Publié le mardi 09 mars 2010 à 08H12
Une journée internationale pour une cause. N'en déplaise aux détracteurs des “journées de” qui critiquent l'intérêt de telles célébrations annuelles, aussi futiles soient-elles, ces journées représentent l’occasion de soulever des problèmes ou de souligner des inégalités. Sauf qu’en Polynésie française, les disparités sont gentiment enrobées de propos sirupeux pour éviter d’avoir à s’en inquiéter. Dimanche à la présidence, les femmes étaient accueillies pour faire la fête à l’occasion de leur journée. Hier à l’assemblée, ce sont surtout des élues qui ont évoqué la parité, qui permet à bon nombre d’entre elles d’être là, vu que sinon les femmes seraient largement minoritaires, comme l’illustre la composition du gouvernement qui n’en compte que deux. On ne peut pas dire que les femmes politiques ont évoqué les réels problèmes que les femmes rencontrent au quotidien, qu’il s’agisse d’inégalité de salaire, de misogynie dans la vie professionnelle, de machisme dans la vie privée, de violences conjugales ou de surcharge de travail... tout simplement parce que malgré leur bonne volonté, elles ne sont pas très représentatives de l’ensemble de la population féminine.

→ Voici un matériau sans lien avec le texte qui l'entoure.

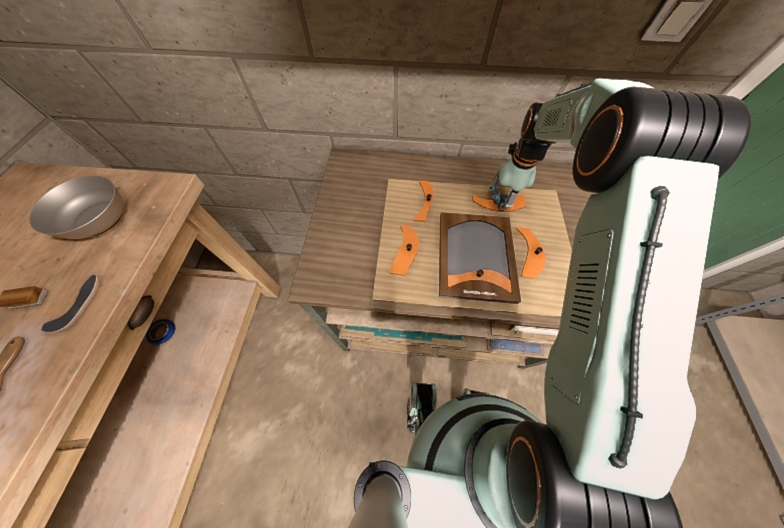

Comme tous les ans le 8 mars, les discours de la gent masculine ont dégouliné de clichés plein de bonnes intentions avec des odes à la femme qui sait cumuler vies professionnelle, privée et rôle de mère. Mais en fin de journée, cric crac tout est fini, on range ses tablettes et personne ne tente de ruer dans les brancards pour changer la situation presque charmante ou du moins confortable pour bien des tane. Il existe tant de pays ou la femme est traitée comme un être inférieur que les maux dont souffrent certaines femmes polynésiennes semblent en comparaison de bien piètre importance. Il existe pourtant de nombreuses petites injustices qui mériteraient que l'on se batte pour qu'elles cessent, tout comme le citoyen doit se battre pour non seulement conserver son droit de vote, mais aussi pour qu'il ne soit pas usurpé.
Comme dans beaucoup de pays occidentaux, en Polynésie française les femmes ont souvent un meilleur niveau scolaire que les hommes et sont dotées d'une bien plus grande adaptabilité à force d’être exercées à multiplier les tâches. Une étude sur les femmes chef d'entreprises vient de démontrer qu'elles ont “une productivité plus élevée, une politique de financement sage, un positionnement stratégique adapté en permanence à la conjoncture”. Il est donc prouvé que les entreprises gérées par des femmes sont plus performantes et licencient moins. Mais aucune étude ne changera les mentalités. D’autant que la plupart des femmes étant moins ambitieuses que leurs homologues masculins, elles cèdent volontiers à leurs caprices de virilité qui doit les laisser croire qu’ils dominent. C’est tellement plus simple de respecter les apparences quand la cause ne mérite pas de se rebeller.
C’est peut-être pour ça qu'il y a si peu de femmes à la tête d'un pays ou d'un parti, mais aussi beaucoup moins de femmes en prison.